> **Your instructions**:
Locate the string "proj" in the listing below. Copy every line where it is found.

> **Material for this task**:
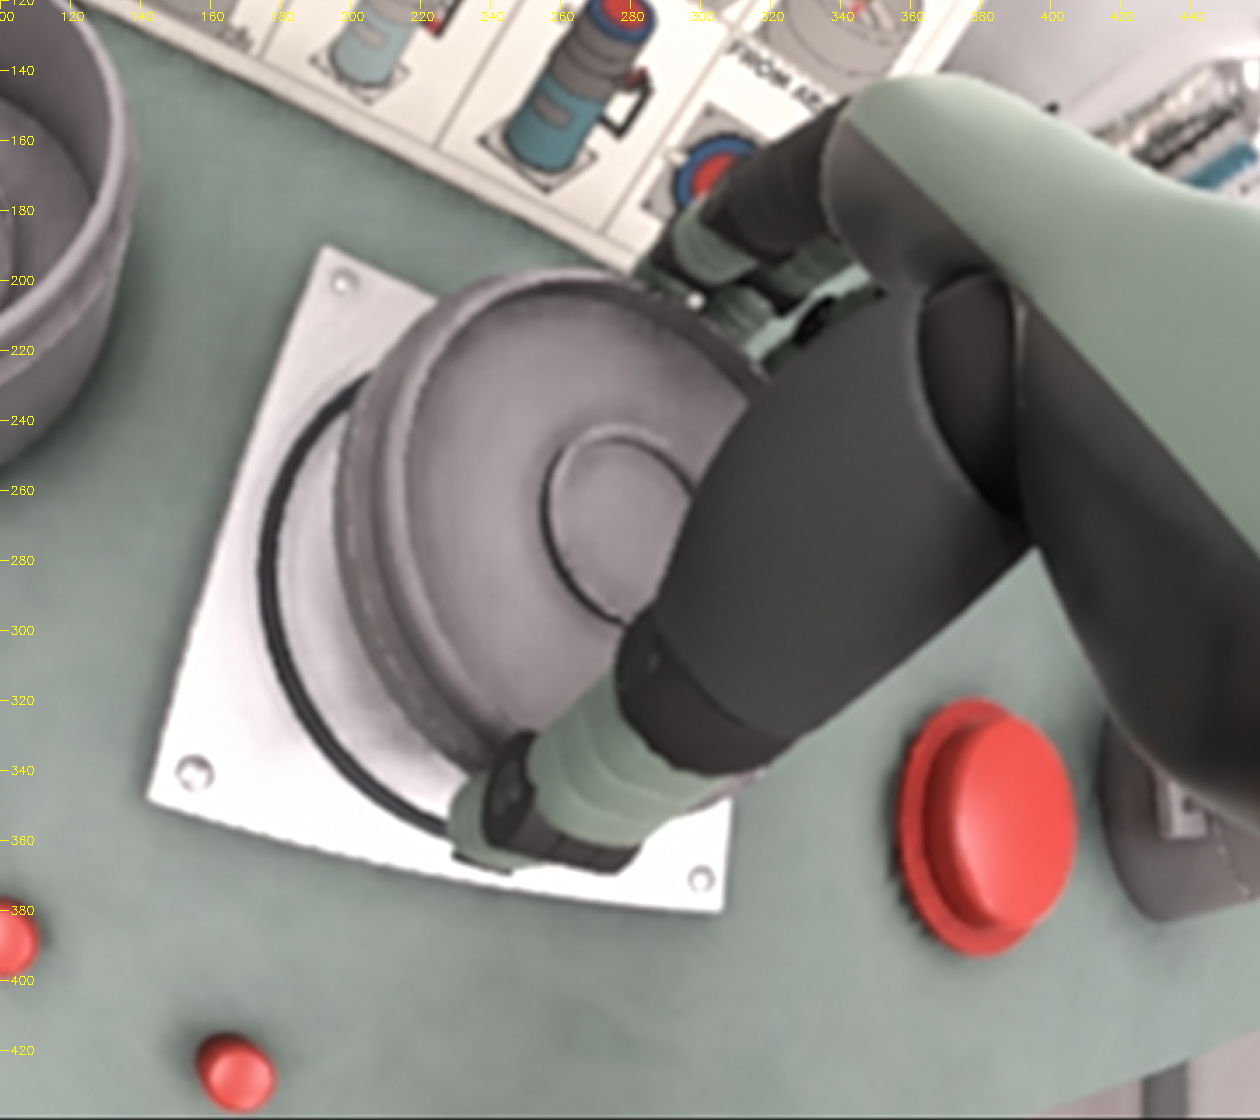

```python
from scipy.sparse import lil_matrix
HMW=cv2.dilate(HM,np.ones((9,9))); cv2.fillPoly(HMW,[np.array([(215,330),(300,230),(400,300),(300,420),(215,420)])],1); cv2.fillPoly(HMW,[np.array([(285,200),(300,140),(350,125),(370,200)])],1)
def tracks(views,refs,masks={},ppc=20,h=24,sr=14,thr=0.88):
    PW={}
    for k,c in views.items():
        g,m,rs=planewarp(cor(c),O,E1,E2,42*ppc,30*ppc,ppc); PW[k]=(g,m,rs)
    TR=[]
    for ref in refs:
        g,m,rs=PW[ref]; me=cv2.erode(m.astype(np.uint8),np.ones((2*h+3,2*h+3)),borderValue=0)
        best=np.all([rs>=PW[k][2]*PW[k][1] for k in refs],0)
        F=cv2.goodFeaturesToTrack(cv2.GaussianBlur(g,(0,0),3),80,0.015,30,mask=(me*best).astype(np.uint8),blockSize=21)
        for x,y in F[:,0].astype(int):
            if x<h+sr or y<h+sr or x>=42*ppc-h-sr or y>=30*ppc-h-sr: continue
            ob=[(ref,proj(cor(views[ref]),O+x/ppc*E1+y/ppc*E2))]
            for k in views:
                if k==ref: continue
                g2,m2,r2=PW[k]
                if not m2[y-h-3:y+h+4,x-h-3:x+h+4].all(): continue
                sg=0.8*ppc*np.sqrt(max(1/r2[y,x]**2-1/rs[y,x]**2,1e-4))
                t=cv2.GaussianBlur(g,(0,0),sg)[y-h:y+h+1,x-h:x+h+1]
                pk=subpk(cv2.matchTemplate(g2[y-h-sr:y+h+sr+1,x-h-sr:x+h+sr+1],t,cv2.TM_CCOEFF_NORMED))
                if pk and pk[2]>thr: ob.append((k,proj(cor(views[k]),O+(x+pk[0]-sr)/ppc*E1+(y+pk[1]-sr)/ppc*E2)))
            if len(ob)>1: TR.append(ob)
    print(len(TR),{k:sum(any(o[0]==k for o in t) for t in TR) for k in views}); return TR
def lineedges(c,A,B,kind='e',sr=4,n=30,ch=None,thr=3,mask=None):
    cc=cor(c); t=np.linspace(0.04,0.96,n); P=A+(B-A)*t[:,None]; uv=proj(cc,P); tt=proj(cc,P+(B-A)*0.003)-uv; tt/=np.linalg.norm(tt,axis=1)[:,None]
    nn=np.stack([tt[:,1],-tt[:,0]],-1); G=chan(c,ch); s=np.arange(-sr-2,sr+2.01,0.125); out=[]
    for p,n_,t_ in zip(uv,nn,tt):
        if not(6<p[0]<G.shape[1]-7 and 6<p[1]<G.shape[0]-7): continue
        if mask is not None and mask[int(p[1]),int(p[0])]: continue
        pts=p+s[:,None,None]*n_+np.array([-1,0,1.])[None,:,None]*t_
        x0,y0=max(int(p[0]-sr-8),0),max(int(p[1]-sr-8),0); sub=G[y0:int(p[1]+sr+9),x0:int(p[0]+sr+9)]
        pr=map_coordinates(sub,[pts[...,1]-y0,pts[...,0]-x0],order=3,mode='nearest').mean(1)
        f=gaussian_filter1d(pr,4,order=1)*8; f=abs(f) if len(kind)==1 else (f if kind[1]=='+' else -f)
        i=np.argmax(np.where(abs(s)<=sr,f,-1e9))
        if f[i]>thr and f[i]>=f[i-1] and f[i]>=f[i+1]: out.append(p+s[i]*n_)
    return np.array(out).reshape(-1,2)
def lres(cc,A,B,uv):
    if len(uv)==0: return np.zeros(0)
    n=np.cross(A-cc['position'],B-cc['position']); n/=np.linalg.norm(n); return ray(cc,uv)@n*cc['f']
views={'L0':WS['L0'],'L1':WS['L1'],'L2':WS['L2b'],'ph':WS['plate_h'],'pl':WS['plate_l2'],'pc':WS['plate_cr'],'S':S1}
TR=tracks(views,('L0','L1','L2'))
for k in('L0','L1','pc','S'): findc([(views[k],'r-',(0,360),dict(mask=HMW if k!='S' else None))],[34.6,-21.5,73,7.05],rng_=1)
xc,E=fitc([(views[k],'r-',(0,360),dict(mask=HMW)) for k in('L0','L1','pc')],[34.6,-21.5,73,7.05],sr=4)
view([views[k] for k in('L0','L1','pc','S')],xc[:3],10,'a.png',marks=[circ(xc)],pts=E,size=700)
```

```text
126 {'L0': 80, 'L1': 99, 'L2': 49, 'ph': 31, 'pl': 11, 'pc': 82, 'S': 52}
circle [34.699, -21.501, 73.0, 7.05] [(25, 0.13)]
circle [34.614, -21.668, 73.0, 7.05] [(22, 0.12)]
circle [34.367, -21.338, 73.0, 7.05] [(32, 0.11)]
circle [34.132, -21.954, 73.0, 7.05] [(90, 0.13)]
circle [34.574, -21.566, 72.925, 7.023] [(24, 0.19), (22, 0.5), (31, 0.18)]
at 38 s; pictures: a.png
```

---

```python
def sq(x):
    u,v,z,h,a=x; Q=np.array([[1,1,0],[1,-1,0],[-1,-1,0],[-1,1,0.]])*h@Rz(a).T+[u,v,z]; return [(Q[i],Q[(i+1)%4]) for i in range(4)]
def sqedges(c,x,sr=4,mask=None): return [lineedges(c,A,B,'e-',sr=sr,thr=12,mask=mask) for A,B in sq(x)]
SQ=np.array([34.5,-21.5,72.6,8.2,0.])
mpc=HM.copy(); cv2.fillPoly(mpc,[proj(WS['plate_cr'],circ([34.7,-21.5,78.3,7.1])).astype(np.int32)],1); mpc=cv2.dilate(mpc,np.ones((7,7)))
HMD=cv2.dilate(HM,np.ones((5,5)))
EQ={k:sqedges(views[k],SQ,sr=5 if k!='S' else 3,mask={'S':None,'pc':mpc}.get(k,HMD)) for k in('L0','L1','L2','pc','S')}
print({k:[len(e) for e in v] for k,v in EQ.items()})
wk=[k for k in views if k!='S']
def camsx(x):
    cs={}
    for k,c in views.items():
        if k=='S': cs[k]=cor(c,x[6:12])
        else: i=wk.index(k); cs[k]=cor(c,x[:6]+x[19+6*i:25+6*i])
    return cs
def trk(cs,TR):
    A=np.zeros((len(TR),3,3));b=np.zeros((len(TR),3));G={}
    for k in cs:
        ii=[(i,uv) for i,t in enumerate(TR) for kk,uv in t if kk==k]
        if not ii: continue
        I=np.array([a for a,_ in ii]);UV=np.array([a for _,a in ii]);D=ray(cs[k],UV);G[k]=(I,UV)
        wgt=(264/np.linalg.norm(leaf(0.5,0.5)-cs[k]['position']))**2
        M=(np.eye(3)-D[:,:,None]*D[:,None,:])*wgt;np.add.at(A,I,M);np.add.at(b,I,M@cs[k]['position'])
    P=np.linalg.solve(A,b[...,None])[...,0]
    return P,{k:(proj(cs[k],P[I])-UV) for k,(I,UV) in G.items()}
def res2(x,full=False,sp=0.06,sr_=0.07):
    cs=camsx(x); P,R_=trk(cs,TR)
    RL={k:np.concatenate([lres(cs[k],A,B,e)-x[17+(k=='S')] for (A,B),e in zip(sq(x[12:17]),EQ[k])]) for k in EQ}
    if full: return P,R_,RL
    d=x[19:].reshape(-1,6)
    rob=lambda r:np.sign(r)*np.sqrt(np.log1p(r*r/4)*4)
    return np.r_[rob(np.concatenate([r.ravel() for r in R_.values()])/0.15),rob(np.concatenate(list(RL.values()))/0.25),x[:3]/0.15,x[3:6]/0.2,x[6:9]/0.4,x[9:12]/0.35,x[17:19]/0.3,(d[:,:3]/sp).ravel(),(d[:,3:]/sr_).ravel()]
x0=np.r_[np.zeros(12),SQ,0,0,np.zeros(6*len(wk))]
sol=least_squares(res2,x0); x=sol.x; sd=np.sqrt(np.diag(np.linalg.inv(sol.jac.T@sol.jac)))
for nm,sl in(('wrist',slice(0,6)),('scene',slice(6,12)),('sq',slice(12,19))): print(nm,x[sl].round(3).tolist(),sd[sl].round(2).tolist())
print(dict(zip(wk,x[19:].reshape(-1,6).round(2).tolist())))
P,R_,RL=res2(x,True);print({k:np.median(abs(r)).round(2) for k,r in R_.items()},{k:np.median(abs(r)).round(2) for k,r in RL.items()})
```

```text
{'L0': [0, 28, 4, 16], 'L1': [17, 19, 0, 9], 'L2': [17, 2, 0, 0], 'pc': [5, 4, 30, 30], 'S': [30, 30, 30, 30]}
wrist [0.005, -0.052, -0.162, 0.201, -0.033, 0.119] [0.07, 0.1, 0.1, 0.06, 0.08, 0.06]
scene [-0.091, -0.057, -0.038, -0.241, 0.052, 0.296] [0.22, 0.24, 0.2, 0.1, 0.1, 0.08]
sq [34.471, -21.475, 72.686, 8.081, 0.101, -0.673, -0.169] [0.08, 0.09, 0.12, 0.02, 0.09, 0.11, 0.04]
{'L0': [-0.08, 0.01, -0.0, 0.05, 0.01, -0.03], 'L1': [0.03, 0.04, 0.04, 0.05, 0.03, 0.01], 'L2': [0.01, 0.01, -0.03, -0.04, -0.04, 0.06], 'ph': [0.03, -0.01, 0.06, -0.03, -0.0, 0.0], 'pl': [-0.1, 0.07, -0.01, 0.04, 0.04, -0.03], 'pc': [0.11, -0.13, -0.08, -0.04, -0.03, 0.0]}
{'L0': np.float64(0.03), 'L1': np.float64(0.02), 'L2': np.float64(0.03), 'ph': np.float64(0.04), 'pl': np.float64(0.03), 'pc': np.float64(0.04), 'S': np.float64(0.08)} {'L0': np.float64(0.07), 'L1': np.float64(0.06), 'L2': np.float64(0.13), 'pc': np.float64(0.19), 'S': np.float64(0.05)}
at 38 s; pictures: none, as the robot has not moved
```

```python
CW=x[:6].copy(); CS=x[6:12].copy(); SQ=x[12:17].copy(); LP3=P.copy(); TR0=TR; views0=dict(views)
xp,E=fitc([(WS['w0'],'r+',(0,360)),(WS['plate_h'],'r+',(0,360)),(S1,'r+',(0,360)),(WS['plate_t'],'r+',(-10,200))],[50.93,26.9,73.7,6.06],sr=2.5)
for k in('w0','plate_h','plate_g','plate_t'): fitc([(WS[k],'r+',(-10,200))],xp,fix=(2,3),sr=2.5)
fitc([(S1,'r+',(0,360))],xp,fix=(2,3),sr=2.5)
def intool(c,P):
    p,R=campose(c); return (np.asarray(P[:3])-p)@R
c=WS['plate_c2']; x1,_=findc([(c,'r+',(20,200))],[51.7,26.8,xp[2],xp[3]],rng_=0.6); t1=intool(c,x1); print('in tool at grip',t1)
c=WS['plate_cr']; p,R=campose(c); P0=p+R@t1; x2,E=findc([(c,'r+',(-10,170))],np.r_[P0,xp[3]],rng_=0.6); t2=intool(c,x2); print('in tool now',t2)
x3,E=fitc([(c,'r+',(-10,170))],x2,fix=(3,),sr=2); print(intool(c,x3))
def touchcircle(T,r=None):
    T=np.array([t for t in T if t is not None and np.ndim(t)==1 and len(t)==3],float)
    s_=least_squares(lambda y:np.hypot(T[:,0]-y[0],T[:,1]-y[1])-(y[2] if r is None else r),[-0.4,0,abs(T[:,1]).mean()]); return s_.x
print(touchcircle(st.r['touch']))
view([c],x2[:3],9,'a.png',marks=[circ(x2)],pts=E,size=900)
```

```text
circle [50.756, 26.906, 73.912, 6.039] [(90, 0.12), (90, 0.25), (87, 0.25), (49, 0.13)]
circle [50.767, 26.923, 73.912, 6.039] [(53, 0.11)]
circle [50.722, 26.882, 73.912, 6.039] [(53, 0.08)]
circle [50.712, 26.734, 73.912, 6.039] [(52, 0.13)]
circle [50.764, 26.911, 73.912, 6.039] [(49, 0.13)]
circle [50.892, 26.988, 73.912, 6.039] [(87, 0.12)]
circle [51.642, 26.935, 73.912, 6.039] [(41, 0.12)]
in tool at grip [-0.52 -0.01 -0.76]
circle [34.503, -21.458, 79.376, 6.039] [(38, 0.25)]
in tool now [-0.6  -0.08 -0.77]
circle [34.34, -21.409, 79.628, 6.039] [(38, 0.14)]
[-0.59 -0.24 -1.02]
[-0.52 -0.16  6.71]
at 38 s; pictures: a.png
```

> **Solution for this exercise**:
            ob=[(ref,proj(cor(views[ref]),O+x/ppc*E1+y/ppc*E2))]
                if pk and pk[2]>thr: ob.append((k,proj(cor(views[k]),O+(x+pk[0]-sr)/ppc*E1+(y+pk[1]-sr)/ppc*E2)))
    cc=cor(c); t=np.linspace(0.04,0.96,n); P=A+(B-A)*t[:,None]; uv=proj(cc,P); tt=proj(cc,P+(B-A)*0.003)-uv; tt/=np.linalg.norm(tt,axis=1)[:,None]
mpc=HM.copy(); cv2.fillPoly(mpc,[proj(WS['plate_cr'],circ([34.7,-21.5,78.3,7.1])).astype(np.int32)],1); mpc=cv2.dilate(mpc,np.ones((7,7)))
    return P,{k:(proj(cs[k],P[I])-UV) for k,(I,UV) in G.items()}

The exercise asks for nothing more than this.